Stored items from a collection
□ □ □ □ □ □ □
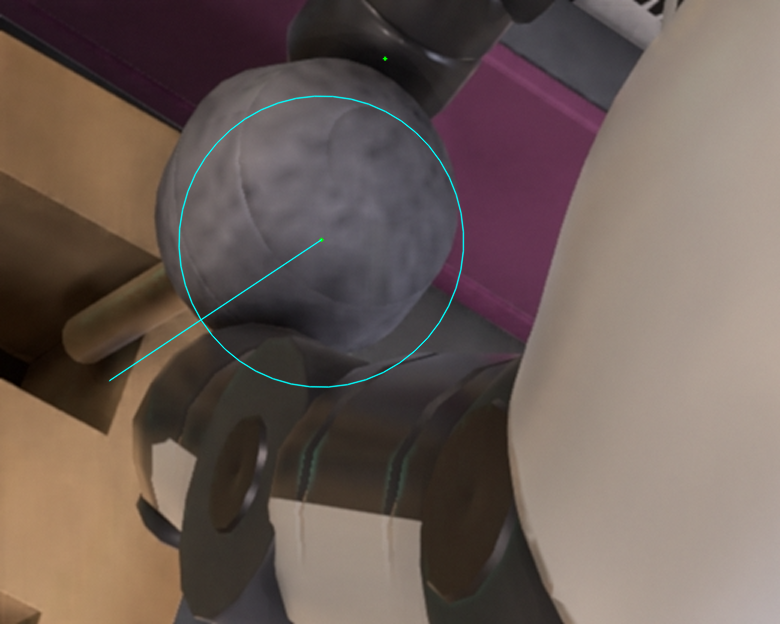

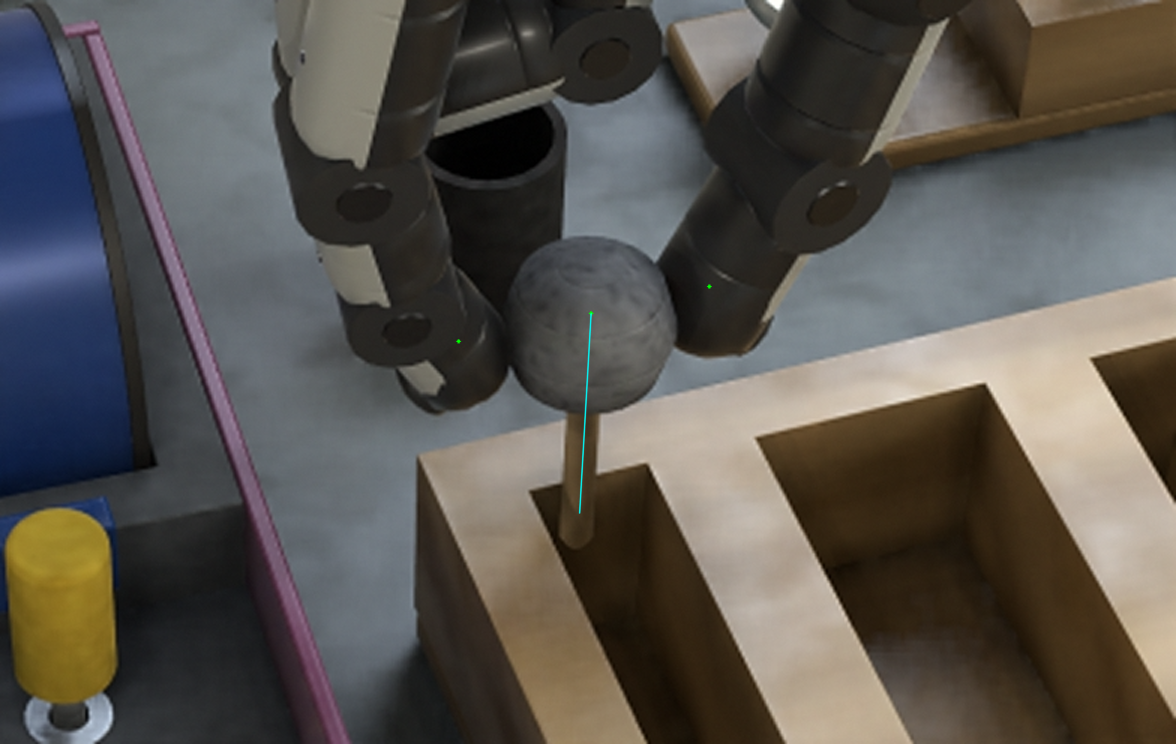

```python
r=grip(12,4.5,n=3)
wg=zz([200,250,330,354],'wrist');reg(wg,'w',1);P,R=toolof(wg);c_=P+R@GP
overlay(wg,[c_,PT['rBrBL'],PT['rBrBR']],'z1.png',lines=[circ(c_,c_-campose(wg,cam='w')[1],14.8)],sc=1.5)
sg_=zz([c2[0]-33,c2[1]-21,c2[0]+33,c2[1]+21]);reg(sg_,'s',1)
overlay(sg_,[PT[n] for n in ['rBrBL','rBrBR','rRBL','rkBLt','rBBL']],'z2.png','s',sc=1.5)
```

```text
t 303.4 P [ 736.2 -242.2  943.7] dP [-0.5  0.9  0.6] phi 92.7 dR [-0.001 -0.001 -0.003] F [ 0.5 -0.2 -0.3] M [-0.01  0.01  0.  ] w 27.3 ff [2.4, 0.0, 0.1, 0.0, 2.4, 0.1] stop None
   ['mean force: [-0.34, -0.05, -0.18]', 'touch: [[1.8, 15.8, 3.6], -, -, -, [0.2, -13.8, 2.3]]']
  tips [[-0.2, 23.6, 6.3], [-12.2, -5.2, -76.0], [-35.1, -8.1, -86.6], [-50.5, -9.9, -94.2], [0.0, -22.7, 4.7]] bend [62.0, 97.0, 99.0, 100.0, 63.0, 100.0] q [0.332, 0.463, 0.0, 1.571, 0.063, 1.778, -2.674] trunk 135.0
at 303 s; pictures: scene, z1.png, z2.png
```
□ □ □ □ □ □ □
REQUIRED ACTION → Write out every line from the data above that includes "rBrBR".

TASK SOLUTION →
overlay(wg,[c_,PT['rBrBL'],PT['rBrBR']],'z1.png',lines=[circ(c_,c_-campose(wg,cam='w')[1],14.8)],sc=1.5)
overlay(sg_,[PT[n] for n in ['rBrBL','rBrBR','rRBL','rkBLt','rBBL']],'z2.png','s',sc=1.5)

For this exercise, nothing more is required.